Yamaha juga menyematkan Teknologi Forged Piston dan DiASil Cylinder untuk membuat mesin lebih awet, ringan, dan bertenaga. Transmisi manual 5-percepatan tetap dipertahankan agar karakter berkendaranya terasa sporty.
Harga yang menempatkannya di kelas berbeda
Yamaha memasarkan edisi ini dengan harga Rp29,9 juta OTR Jakarta, lebih tinggi dari varian standar yang berada di kisaran Rp28,1 juta. Sebelumnya, Yamaha juga merilis MX King 150 Special Livery 70th Anniversary dengan harga Rp28,3 juta.
Selisih harga tersebut menegaskan posisinya sebagai produk yang memang diburu karena tampilan dan kelangkaannya, bukan sekadar karena spesifikasi dasar. Di sisi lain, banderol itu masih sejalan dengan karakter motor yang menyasar konsumen yang ingin tampil beda.
Masih harus berhadapan dengan rival lama
Di pasar, MX King 150 Prima Pramac Livery bersaing langsung dengan Honda Supra GTR 150 dan Suzuki Raider 150. Namun, jumlah produksi terbatas dan desain eksklusif memberinya nilai koleksi yang tidak dimiliki semua rival.

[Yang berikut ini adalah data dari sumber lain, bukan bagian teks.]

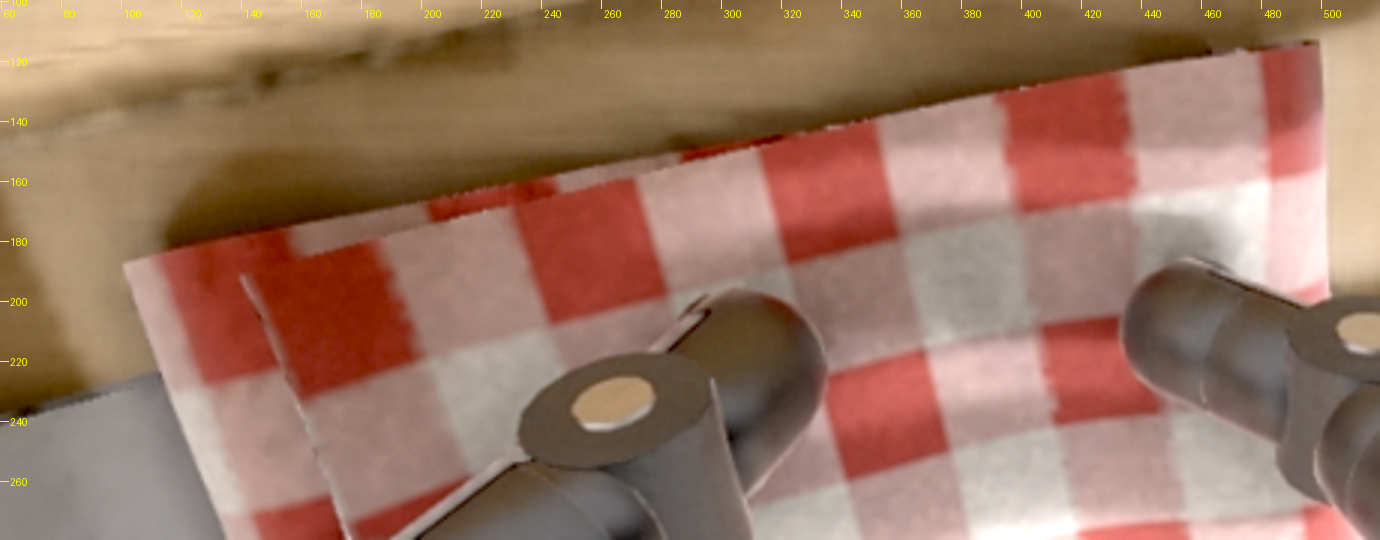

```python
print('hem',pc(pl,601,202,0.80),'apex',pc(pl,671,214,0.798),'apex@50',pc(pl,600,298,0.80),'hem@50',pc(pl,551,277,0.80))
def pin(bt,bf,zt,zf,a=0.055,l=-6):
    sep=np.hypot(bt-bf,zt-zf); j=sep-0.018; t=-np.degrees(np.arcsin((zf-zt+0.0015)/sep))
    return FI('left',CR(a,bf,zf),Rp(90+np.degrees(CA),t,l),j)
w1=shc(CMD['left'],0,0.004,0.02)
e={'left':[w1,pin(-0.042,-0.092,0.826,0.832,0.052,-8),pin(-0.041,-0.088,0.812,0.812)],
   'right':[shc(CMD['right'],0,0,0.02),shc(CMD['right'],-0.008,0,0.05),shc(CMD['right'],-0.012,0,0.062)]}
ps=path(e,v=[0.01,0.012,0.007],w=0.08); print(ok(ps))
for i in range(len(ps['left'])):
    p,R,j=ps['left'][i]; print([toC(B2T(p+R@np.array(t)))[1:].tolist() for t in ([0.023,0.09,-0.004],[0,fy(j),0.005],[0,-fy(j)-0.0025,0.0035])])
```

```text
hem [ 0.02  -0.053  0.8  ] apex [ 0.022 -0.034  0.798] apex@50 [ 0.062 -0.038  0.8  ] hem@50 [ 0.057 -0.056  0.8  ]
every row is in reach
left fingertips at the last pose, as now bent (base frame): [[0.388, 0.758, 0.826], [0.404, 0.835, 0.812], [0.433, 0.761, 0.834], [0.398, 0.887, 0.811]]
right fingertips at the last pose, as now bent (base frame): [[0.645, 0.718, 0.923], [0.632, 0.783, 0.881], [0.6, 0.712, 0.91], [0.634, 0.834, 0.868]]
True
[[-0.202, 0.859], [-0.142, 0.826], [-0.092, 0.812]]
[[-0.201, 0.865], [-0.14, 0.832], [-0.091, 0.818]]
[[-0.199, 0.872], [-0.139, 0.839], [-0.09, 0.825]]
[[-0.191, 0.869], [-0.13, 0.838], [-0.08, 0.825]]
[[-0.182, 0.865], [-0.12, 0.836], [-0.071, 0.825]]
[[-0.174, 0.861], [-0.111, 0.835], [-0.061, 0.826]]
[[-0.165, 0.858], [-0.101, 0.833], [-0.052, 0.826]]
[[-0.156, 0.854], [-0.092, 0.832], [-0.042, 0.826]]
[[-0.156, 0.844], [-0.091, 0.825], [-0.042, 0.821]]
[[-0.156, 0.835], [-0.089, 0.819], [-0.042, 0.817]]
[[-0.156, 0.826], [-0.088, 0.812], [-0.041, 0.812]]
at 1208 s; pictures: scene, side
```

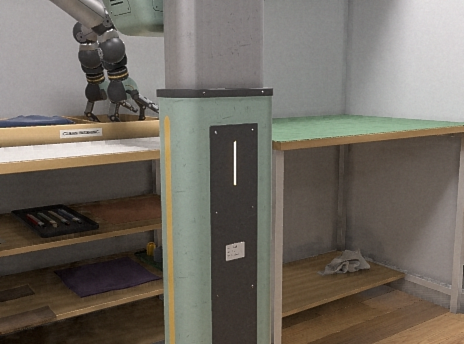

Flotim.pikiran-rakyat.com mencatat, Yamaha menegaskan motor ini bukan hanya kendaraan, melainkan simbol kebanggaan bagi pengendara yang ingin tampil menonjol di jalanan. Dengan kombinasi desain, performa, dan kelangkaan, edisi ini diposisikan sebagai magnet baru di segmen bebek sport.
Pilihan livery Prima Pramac membuat MX King 150 terlihat lebih dekat dengan dunia balap tanpa kehilangan fungsi utamanya sebagai motor harian. Itulah yang membuat edisi ini punya daya tarik kuat bagi penggemar Yamaha sekaligus pecinta MotoGP di Indonesia.